Naming American generations and characterizing them is a fanciful exervise but can yield some points for thought. Here are a few with likely themes.
Great Generation (WW2) – “The world is a mess and it’s everybody else’s fault.”
Boomer Generation (50s & 60s) – “The world is a mess and we could have/should have/would have/almost/ fixed it.”
Generation X, “Me” generation (70s-90s) – “The world is a mess and I’m hunkering down with what’s mine.”
Generation Y, “Millennial” generation (2000s) – “The world is a mess but there are so many cool things going on.”
Today’s millennials (Y generation) often describe themselves as minimalist, though not as art or aesthetics but as an entire lifestyle. The degrees of minimalism vary in kind and consistency, but is largely based on the economic and technological backdrop of 21st century life in developed countries.
Previous generations to that of the last two decades were accustomed to locally-based manufacturing, production, communication, and travel. Millenials no longer see any of this with the dominance of outsourcing, outdated technologies, disappearance of labor replaced by service jobs, and a world as tense and violent as ever.
The dominance of the Internet and social media has dominated and displaced communication technologies. The millennials’ argument for fewer possessions is as much based on increased capacities of modern technologies that at the same time are physically smaller than ever. The multiple functions of a smart phone or tablet displace many previous technologies. The application of new technologies to everything from automobiles to banking to shopping to learning foster the illusion of simplicity even while increasing dependence on larger infrastructure, corporate control, and easier surveillance. But the marketing of consumption continues and grows even while touting a new simplicity in getting rid of objects — or rather miniaturizing them.
Thus millennial limiting of possessions such as books, clothing, and furniture can be lauded when based on values of simplicity, but less so when motivation is ease of replacement via web-based vendors, two-day delivery, easy credit and downloadable access. In this case, minimalism is resistance to the temptation to buy too much because of minimal living space rather than the virtue of abstinence.
In this millennium, many professional jobs have been outsourced in developing coutries, leaving an information and economic gap between professional-level jobs and service jobs that basically “service” the professional classes. The college graduate serving at the coffee shop is a typical example. Such an economy is then bolstered, complemented, or designed to limit labor and benefits of job stability, and stability of residence.

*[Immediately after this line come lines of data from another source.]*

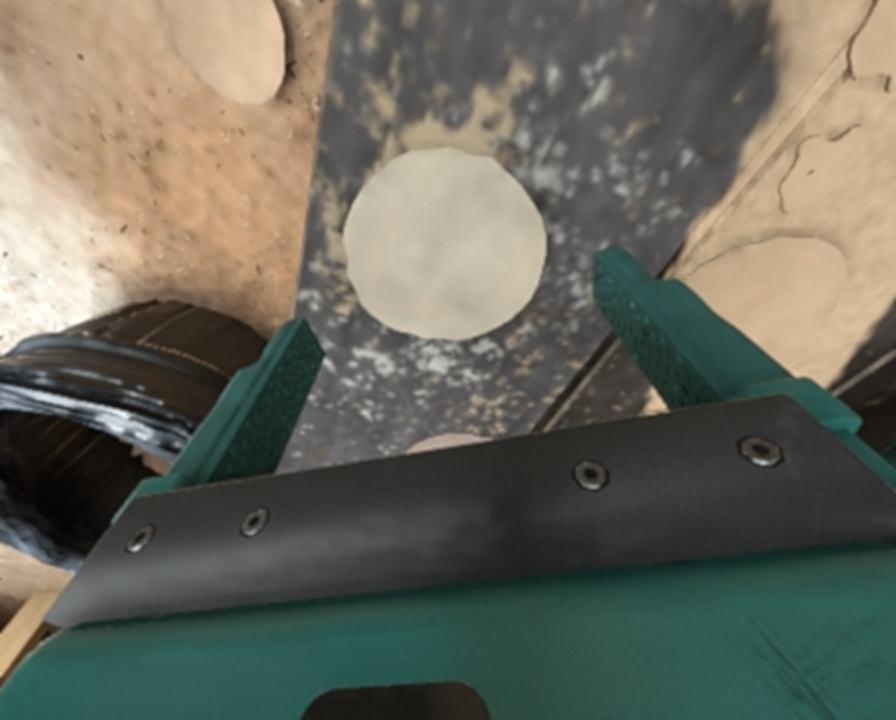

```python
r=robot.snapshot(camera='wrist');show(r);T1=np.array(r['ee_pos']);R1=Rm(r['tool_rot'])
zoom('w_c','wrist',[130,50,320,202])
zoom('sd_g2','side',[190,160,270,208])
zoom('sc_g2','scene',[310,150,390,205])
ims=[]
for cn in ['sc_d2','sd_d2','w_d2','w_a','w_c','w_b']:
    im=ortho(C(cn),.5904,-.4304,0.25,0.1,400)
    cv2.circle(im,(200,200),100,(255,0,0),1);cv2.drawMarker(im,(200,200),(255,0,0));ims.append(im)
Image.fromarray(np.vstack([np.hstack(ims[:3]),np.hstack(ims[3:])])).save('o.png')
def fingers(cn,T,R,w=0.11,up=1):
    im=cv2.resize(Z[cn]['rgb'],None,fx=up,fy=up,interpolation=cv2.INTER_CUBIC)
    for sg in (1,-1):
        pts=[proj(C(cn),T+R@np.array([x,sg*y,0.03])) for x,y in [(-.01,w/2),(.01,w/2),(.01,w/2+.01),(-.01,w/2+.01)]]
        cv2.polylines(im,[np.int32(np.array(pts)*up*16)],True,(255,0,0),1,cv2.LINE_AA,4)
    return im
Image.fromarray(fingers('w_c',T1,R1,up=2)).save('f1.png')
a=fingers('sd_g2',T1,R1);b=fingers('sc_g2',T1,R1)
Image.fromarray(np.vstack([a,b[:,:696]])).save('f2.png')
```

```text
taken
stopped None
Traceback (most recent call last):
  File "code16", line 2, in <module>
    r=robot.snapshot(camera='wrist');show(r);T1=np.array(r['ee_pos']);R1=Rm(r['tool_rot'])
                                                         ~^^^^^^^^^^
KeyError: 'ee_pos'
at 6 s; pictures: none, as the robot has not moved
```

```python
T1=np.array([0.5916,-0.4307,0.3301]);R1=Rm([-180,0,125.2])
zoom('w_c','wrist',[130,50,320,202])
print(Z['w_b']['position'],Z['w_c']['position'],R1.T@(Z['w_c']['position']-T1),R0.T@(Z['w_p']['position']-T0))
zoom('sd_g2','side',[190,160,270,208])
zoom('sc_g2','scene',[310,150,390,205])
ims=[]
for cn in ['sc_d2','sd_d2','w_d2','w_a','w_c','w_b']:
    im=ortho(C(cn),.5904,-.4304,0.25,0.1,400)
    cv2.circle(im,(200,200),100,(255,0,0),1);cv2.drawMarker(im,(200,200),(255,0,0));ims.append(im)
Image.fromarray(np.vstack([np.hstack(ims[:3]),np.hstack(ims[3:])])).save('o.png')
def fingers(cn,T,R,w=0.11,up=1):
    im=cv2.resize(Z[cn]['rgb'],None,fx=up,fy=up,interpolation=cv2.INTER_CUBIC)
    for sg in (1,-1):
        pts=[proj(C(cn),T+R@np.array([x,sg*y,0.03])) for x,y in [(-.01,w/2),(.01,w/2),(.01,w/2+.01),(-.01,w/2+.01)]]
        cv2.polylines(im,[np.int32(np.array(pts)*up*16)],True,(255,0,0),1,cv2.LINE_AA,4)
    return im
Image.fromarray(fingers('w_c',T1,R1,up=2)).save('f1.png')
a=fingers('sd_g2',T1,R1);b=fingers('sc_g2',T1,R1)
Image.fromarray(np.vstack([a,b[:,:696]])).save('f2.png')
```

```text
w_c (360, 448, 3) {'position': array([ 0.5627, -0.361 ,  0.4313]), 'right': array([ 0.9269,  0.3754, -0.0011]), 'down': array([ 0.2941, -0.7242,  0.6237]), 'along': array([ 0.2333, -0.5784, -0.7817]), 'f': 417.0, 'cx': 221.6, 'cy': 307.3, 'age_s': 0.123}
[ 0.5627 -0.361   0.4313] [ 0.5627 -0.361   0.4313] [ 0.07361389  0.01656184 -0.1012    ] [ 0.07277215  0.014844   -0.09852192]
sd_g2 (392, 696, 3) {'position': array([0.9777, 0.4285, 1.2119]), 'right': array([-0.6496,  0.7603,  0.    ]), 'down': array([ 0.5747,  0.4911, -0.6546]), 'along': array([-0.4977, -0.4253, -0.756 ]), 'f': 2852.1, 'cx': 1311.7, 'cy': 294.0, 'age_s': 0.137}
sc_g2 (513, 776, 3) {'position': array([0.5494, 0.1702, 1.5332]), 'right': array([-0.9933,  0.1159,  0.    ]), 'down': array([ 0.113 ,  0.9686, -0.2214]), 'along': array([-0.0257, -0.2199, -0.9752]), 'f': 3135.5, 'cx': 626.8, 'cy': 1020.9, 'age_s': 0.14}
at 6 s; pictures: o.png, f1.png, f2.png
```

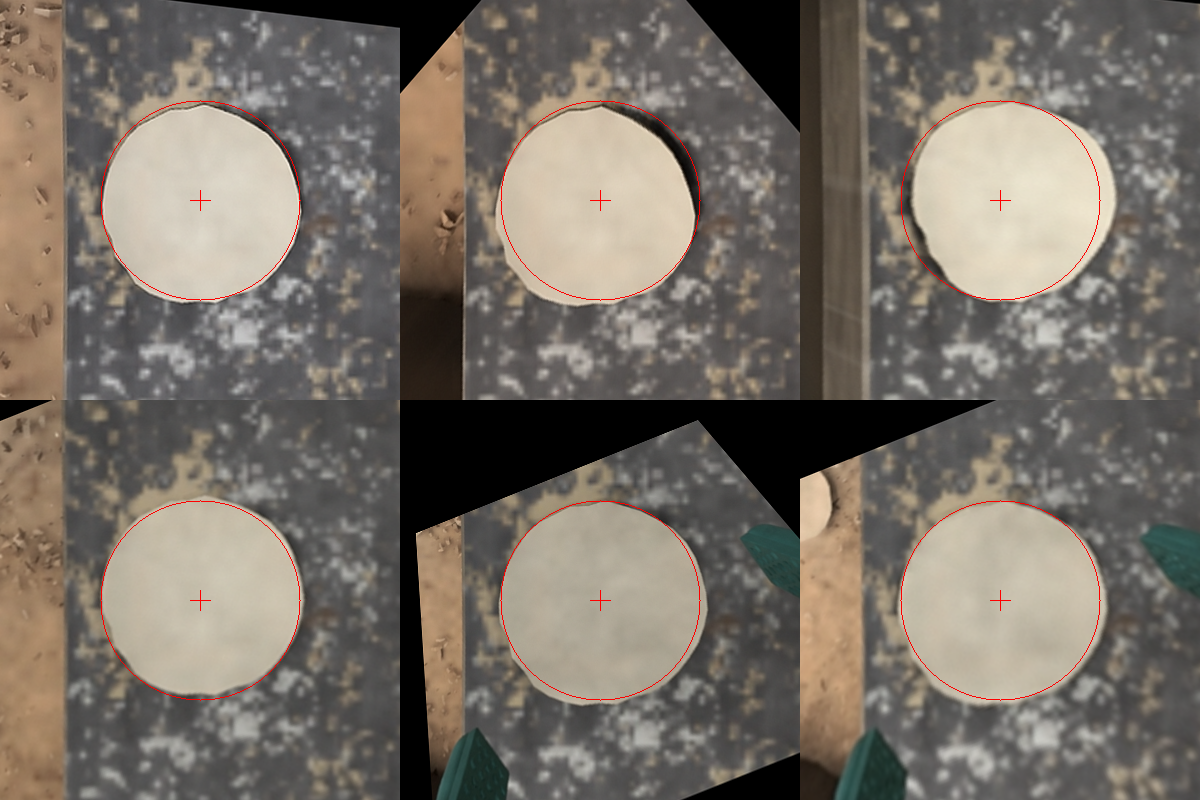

Such mobility in jobs and residence used to be the provenance of upwardly-mobile professionals, but in this century it characterizes the millenial with less money and fewer prospects for better work. Hence debt and the hustle to work become full-time concerns, and the aspiration to minimalism a motive that is primarily economic.

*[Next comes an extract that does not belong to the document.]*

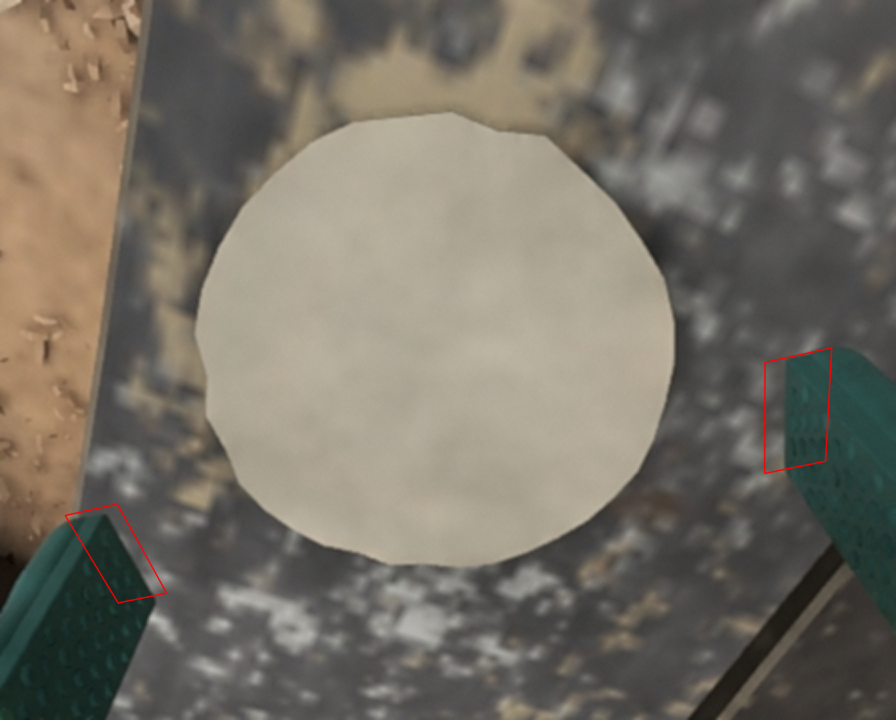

Simplicity in the stable (middle) class was and remains an effort to declutter life, closets, and garages from too many attachments, possessions, and gratuitous clingings. The millenial has necessarily passed this stage from sheer economic pressure and technological capacities. The millennial does not have mutiple shoes, multiple coats, and multiple CDs and DVDs because technology and apartment rental (they are either mobile or cannot afford a house — or both) doesn’t make it practical or economical. At least this is a millenial aspiration though doubtless not all share it.

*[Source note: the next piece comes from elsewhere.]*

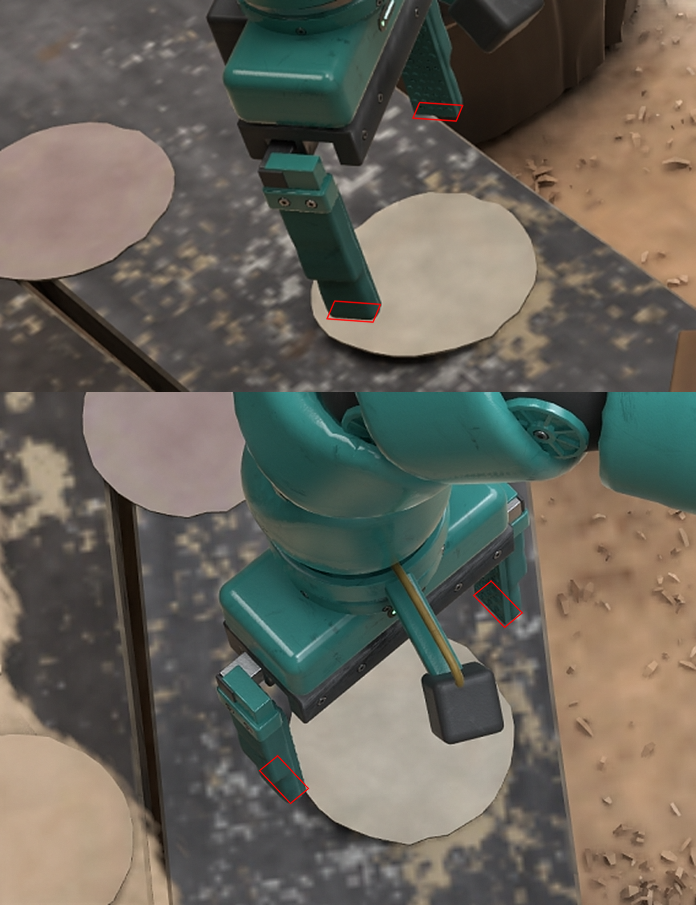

Today’s generation may find its way nimbly while an older generation simply adds the new technology to its clutter. The angst of the boomer is surpassed by the gluttony of the “me” middle-agers, and now succeeded by the cautious millennials. May their minimalism resemble neither a Beckett stage nor a Potemkin impoverished village but a reconciliation to the future, which is certainly dim and foreboding, as the millennial knows well — or ought to. The assault on nature and the destruction of sustainability makes simplicity not only a necessity but a strategy, which, hopefully can be reconciled to the deeper and sustaining values that every generation of sages has practiced.